June 24 (Bloomberg) -- The U.S. Department of Justice is preparing to impose the first fines and bring charges in the global investigation into the manipulation of foreign-exchange rates as soon as this year, a person with knowledge of the matter said.
A number of firms and individuals could face penalties by U.S. prosecutors before the year-end, according to the person, who asked not to be identified because the matter is private.
The sanctions would put the Justice Department at the fore of the probe by more than a dozen authorities around the world into whether traders rigged the $5.3 trillion-a-day currency market. Britain’s Financial Conduct Authority, the first watchdog to say it was looking into the matter, said in February it was unlikely to complete its probe this year.

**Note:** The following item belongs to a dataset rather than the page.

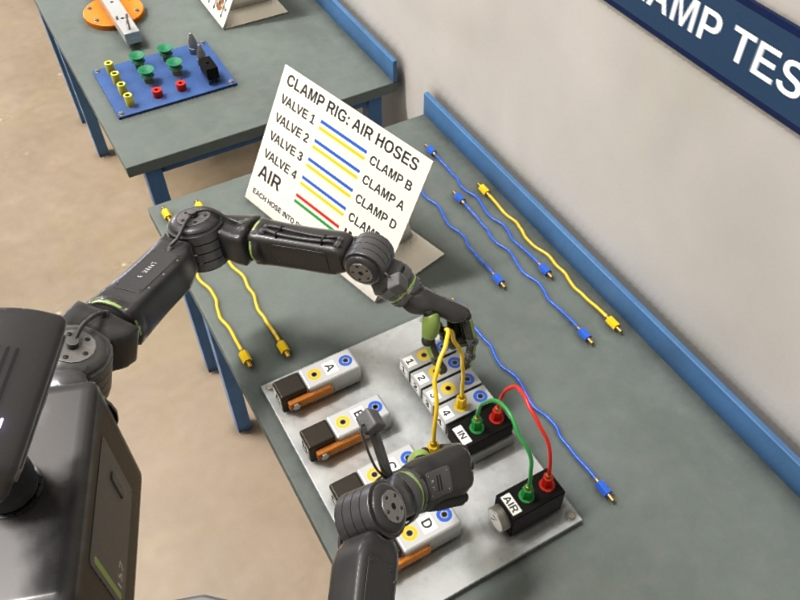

Regulators and prosecutors are scrutinizing allegations that dealers at the world’s biggest banks traded ahead of their clients and colluded to rig the WM/Reuters rates, a benchmark pension funds and money managers use to determine what they pay for foreign currencies. No firms or individuals have been accused of wrongdoing.
Marc Raimondi, a Justice Department spokesman, and Chris Hamilton, a spokesman for the FCA in London, declined to comment on the status of the investigations.
The Justice Department is looking into whether traders’ practices violated fraud and antitrust laws. It also has been interviewing bank salespeople and clients in recent months about how customers are charged for currency transactions and whether markups are adequately disclosed, two people with knowledge of the case said last week.
UBS AG, the fourth-biggest currency trader, has sought to reduce any potential punishment from U.S. and European Union authorities by cooperating with antitrust investigators and reporting on its own conduct in currency markets, people with knowledge of the matter said in February. In the U.S., a company can seek immunity from the Justice Department’s antitrust division if it’s first to report violations and cooperates fully with a government probe.
Neither authority has said it has made a decision on whether UBS will be granted leniency. Immunity from antitrust violations doesn’t protect the bank from other potential charges from the Justice Department’s fraud division, which have to be negotiated separately.
Serge Steiner, a spokesman for UBS in Zurich, referred to the bank’s disclosure about the FX probes in its first-quarter report. The bank has said it is cooperating with authorities.
Chantal Hughes, a European Commission spokeswoman, declined to comment on the status of the EU investigation.
Citigroup Inc., Deutsche Bank AG and Barclays Plc, the other top currency dealers according to Euromoney Institutional Investor Plc’s annual survey, have all said they are cooperating with the foreign-exchange investigations.